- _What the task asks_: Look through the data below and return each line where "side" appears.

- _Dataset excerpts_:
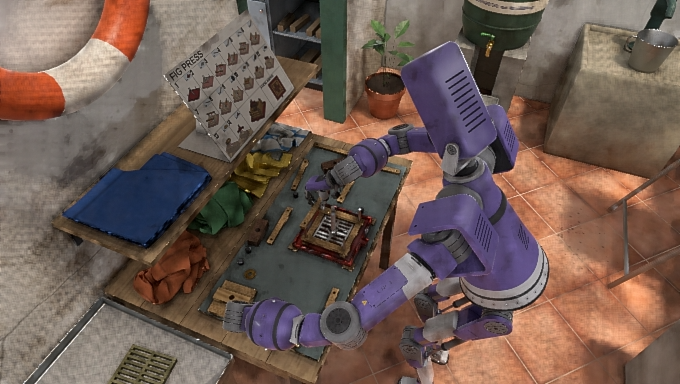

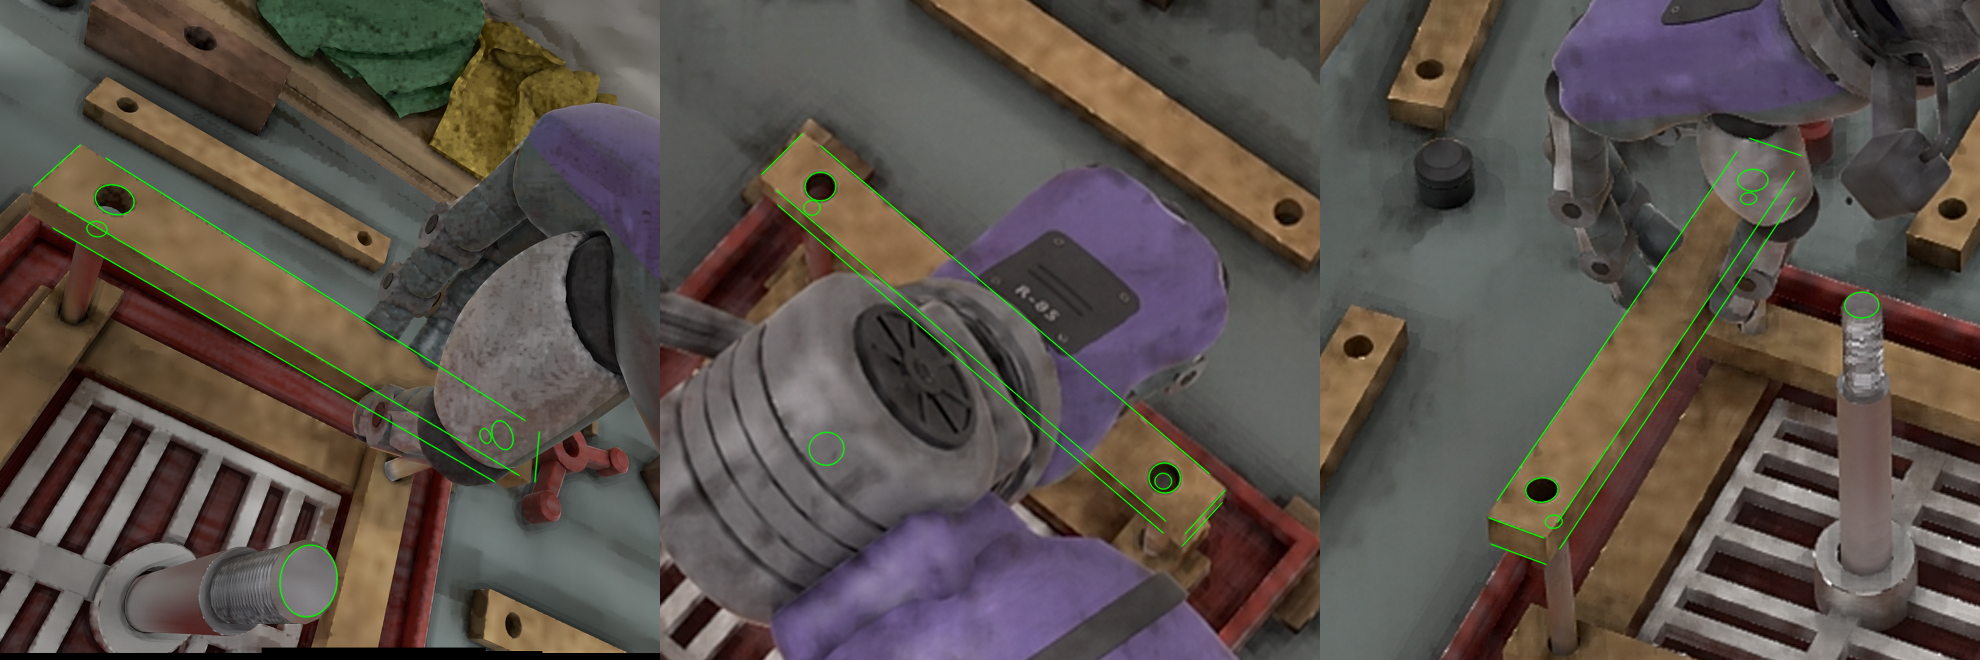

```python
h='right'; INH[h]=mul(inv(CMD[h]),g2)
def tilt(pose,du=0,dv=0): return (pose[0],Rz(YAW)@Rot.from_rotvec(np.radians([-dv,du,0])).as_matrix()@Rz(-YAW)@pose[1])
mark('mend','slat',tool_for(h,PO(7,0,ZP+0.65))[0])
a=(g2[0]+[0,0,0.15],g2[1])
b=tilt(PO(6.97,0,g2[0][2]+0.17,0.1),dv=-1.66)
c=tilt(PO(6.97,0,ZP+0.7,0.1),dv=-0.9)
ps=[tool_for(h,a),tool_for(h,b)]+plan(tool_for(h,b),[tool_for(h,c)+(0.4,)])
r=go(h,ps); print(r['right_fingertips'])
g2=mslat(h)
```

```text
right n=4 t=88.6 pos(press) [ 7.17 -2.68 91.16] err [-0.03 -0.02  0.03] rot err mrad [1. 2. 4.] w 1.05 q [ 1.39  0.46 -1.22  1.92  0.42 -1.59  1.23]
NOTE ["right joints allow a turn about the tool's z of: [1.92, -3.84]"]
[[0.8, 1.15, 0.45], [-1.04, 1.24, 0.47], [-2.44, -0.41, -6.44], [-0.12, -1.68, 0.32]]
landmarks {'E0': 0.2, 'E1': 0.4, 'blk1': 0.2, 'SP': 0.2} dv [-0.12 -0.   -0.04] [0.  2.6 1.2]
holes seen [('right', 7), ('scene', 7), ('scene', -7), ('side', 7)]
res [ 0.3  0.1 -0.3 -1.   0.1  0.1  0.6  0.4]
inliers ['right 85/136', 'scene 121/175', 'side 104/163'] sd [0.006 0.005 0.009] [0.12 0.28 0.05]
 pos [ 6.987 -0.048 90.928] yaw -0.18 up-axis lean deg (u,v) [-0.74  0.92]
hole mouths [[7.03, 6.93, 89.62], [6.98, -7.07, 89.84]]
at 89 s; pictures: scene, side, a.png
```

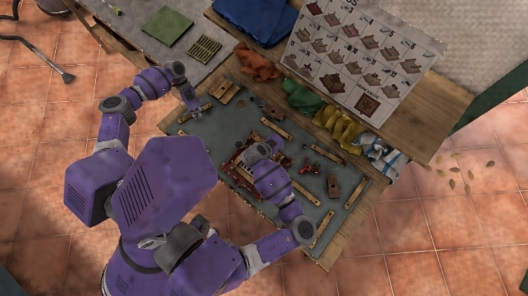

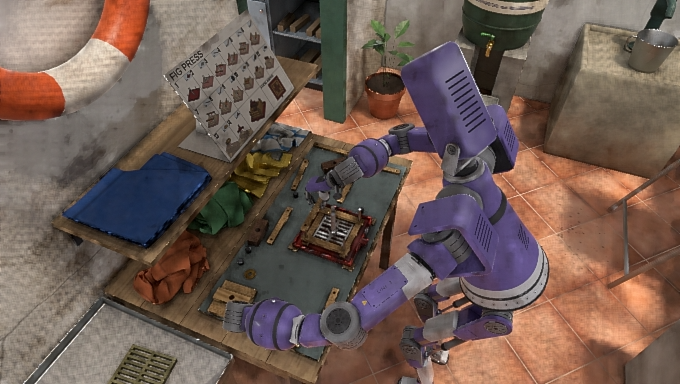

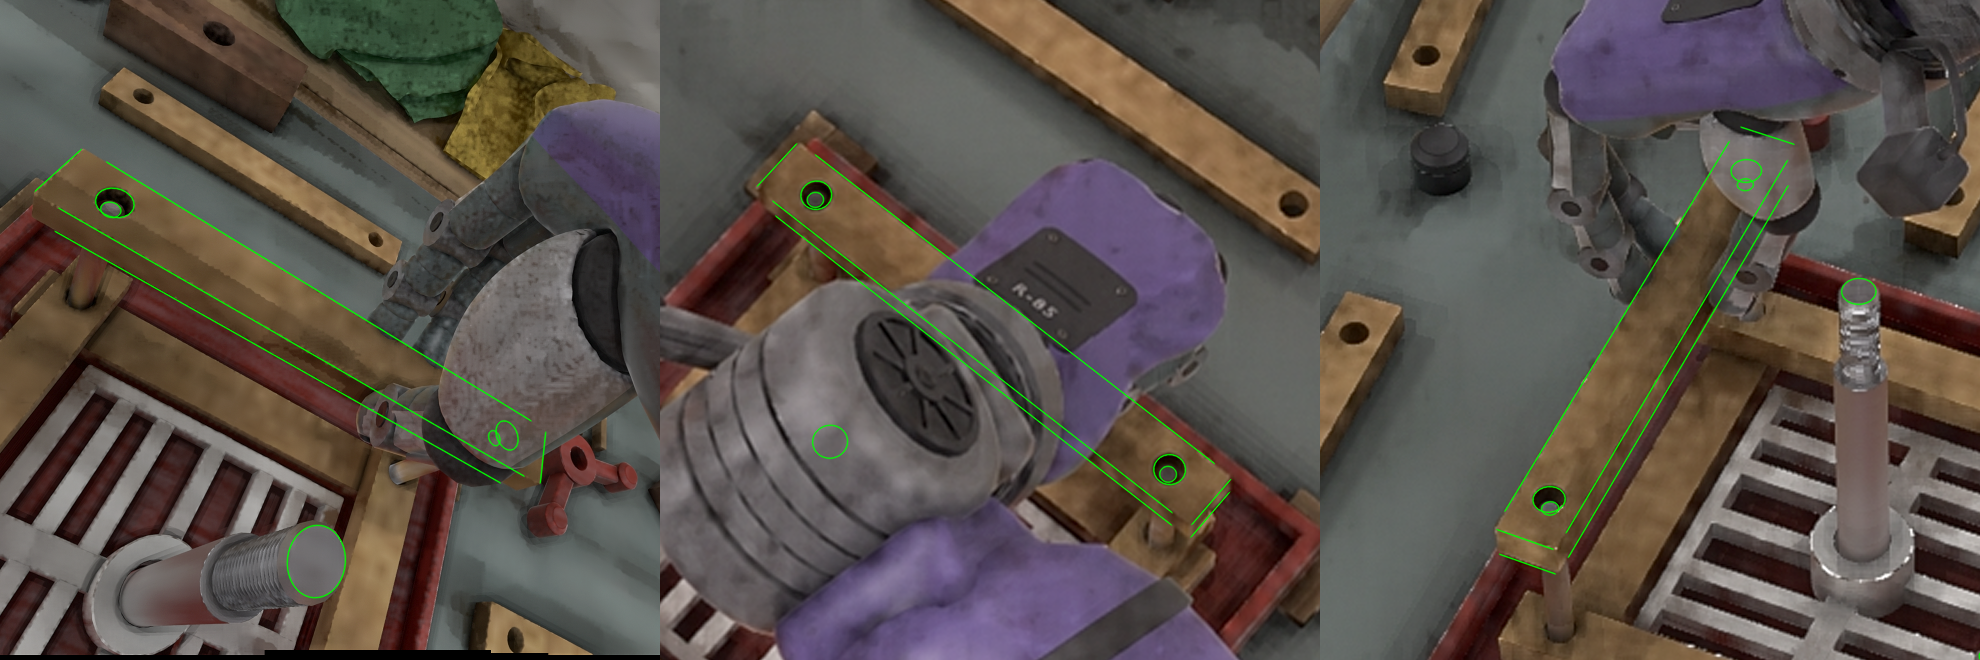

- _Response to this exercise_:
holes seen [('right', 7), ('scene', 7), ('scene', -7), ('side', 7)]
inliers ['right 85/136', 'scene 121/175', 'side 104/163'] sd [0.006 0.005 0.009] [0.12 0.28 0.05]
at 89 s; pictures: scene, side, a.png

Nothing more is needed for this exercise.